TSW2: Great Western Express – DLC Review

Train Sim World 2 has a wealth of downloadable content and the Great Western Express DLC was the first to catch my eye with a UK route and the iconic HST.
With already owning a few of the route DLC packages, there’s a range of value with some like the Isle of White DLC. only offering limited value, while others have far more content.

Firstly it’s important to note that Great Western Express is DLC from the Prestige collection. Originally released on Train Simulator in 2017/2018 and brought forward to work with Train Sim World 2, it’s a great way of adding more content to the game especially for those moving over from the old title, but the overall production value isn’t as high as the more recent DLC made specifically for the latest release.

Let’s start off with a look at what this package offers as a whole,
Firstly there’s the route between London’s Paddington Station and Reading, a stretch of 36 miles which covers a total of 16 stations with plenty of sidings and stops giving a total of 30 locations.

The route is well varied with scenery covering residential and industrial areas from the capital with countryside stretches on the way to reading, there’s plenty of bridges, roads, multi-track sections and other trains on the line, and it’s only let down by a few areas which have landscape elevation issues where the ground occasionally sits above the track, it doesn’t affect gameplay at all, but it feels a little odd when it looks like your train is ploughing through a sand dune.

We’ve also got 3 new locomotives, starting with the BR Class 166, a popular diesel multiple unit which has been on the rails since 1993 and has only got more popular especially in the last 5 years.

The second train is the iconic Class 43 “HST” also known as the Intercity 125, which boasts a top speed of 125mph, since first appearing in 1976 the HST has been seen all over Britain with many units still in operation today.

The third locomotive added with the Great Western Express DLC is the Class 66 Diesel freight haulier known as The Shed, it’s slow, heavy and extremely powerful.

Between these three locomotives, there’s a great range of diversity with the 166 relatively easy to handle, the HST is a lot faster and will test your braking distances with more complex controls and finally, the class 66 is more demanding with manual braking meaning you won’t just need to slow down, you’ll need to keep a careful eye on exactly how much pressure those brakes are delivering.

With 3 locomotives, a wide selection of stations both small and large, there’s already quite a lot of content for one DLC, and that’s only scratching the surface.
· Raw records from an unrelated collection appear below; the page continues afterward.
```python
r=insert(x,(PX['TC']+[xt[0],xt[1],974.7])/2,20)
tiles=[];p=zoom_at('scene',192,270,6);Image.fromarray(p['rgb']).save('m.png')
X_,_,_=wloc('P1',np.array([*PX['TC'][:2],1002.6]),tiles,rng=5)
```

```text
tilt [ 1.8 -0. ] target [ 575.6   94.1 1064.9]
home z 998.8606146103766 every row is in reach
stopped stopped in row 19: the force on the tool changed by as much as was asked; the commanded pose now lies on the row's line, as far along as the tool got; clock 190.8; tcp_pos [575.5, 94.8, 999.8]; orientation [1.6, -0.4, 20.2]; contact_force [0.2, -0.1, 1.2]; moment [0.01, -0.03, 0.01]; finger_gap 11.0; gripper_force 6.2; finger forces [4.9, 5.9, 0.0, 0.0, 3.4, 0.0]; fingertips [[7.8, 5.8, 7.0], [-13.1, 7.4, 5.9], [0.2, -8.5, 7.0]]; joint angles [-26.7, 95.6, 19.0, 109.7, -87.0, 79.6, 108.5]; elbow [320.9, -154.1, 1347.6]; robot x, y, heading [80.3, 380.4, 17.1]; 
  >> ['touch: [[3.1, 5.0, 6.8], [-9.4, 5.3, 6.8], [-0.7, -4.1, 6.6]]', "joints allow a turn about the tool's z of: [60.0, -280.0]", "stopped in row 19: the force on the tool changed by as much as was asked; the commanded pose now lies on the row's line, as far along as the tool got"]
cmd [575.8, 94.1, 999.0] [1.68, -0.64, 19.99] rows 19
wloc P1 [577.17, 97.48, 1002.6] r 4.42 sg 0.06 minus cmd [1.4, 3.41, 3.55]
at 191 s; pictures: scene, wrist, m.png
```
There’s 5 training modules, 5 scenarios and a massive 274 timetabled routes to work through, 166 on the Class 166, 95 for the HST and 13 freight routes.
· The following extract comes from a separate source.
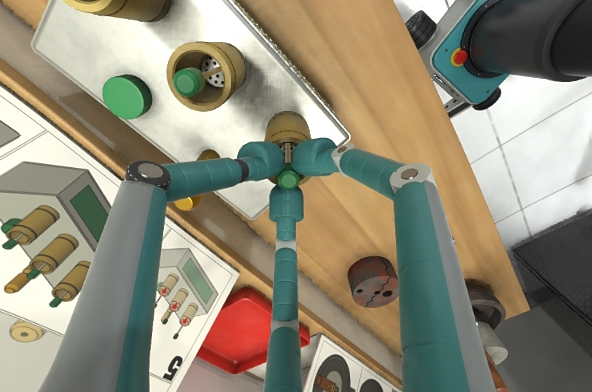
There’s also a good selection of collectables, with safety signs and route maps to place, and 25 beacons to collect, the 50 signs are easier to locate due to the blank boards they go on being a dead giveaway, but the beacons are tough to spot and with the larger stations will take plenty of exploring to find them all.

Being part of the preserved collection the Great Western Express route add-on was first released for Train Sim on Xbox nearly 3 years ago, so graphically it’s a bit flakey in places.
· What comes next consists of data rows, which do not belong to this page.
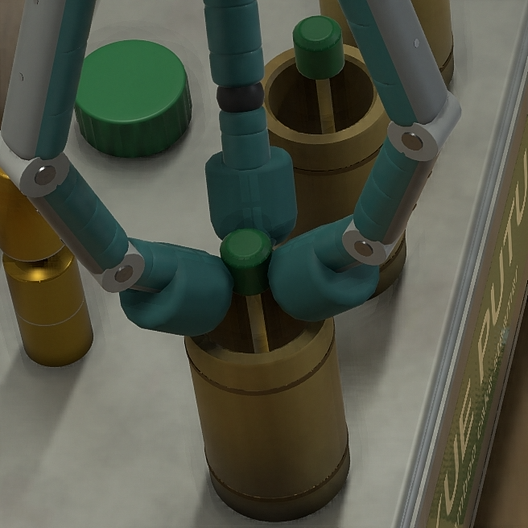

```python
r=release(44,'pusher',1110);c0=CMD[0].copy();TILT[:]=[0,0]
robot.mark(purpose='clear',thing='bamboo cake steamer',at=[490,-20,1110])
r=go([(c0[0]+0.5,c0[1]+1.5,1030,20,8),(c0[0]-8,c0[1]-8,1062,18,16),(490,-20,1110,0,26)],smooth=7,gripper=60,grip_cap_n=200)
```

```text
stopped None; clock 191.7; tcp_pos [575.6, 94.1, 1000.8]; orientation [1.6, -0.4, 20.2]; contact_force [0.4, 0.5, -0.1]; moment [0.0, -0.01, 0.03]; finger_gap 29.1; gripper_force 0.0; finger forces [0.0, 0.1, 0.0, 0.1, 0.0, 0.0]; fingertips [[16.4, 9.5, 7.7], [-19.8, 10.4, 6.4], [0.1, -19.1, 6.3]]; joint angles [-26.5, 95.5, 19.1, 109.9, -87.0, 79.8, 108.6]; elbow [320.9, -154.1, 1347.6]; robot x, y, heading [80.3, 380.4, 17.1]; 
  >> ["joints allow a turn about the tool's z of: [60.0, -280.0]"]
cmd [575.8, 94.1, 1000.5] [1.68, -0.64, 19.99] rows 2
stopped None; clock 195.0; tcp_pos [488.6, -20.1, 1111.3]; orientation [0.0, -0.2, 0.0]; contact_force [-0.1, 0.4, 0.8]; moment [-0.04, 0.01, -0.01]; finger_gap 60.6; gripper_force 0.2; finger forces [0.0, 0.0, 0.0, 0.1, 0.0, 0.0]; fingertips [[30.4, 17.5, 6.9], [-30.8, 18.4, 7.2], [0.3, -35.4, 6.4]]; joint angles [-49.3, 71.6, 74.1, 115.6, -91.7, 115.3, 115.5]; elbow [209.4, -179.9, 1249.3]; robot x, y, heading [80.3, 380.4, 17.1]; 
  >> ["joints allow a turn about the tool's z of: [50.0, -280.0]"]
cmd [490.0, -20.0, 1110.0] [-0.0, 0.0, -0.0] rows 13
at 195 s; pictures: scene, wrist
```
Flying down the track at speeds of up to 100mph in The Class 166 and over 120 in the HST, everything looks fine, but when stationary at many locations you’ll see a fair few blurry textures especially when you get up close.
It’s mostly forgivable considering how much ground we’re talking about, but it’s nice to see that this is one area that’s been addressed with newer DLC.

There are really only two other issues with Great Western Express, firstly is the first tutorial, half-way through it insists that you press “Y” to return to driver mode, and sadly the command doesn’t function, which makes that scenario impossible to complete.

It’s known by the developers so maybe we’ll get a fix soon, but it’s a little awkward that this crept through quality control.

Finally are the landscape issues mentioned earlier, it’s easy to look past, but even my girlfriend thought my train had derailed when she glanced at the screen to see the track completely covered by land.

Those few annoyances aside, there’s more than enough positives, the three locomotives are giving us a fantastic range of driving styles, the sound is top-notch across the board, and the route offers plenty of stops, varied scenery and the 274 timetabled routes will take anyone dozens, if not hundreds of hours to work through,
With both of the passenger trains being incredibly popular, there’s also the appeal that many players will have been on, or at least seen one, if not both of them.

In conclusion, it’s fair to say that the Great Western Express DLC is certainly recommended, and if you can forgive the few graphical hiccups, it more than justifies it’s usual £24.99 price-tag, especially when you compare it to some packs with barley offer half of the content.

We’re slowly working through more of the DLC packs, but I’m pretty sure Great Western Express will place highly when we release our top 10 of TSW2 add-ons.

Gameplay - 8
Graphics - 7
Sound - 8.5
Story - 8
Value - 9


In conclusion, it's fair to say that the Great Western Express DLC is certainly recommended, and if you can forgive the few graphical hiccups, it more than justifies it's usual £24.99 price-tag, especially when you compare it to some packs with barley offer half of the content.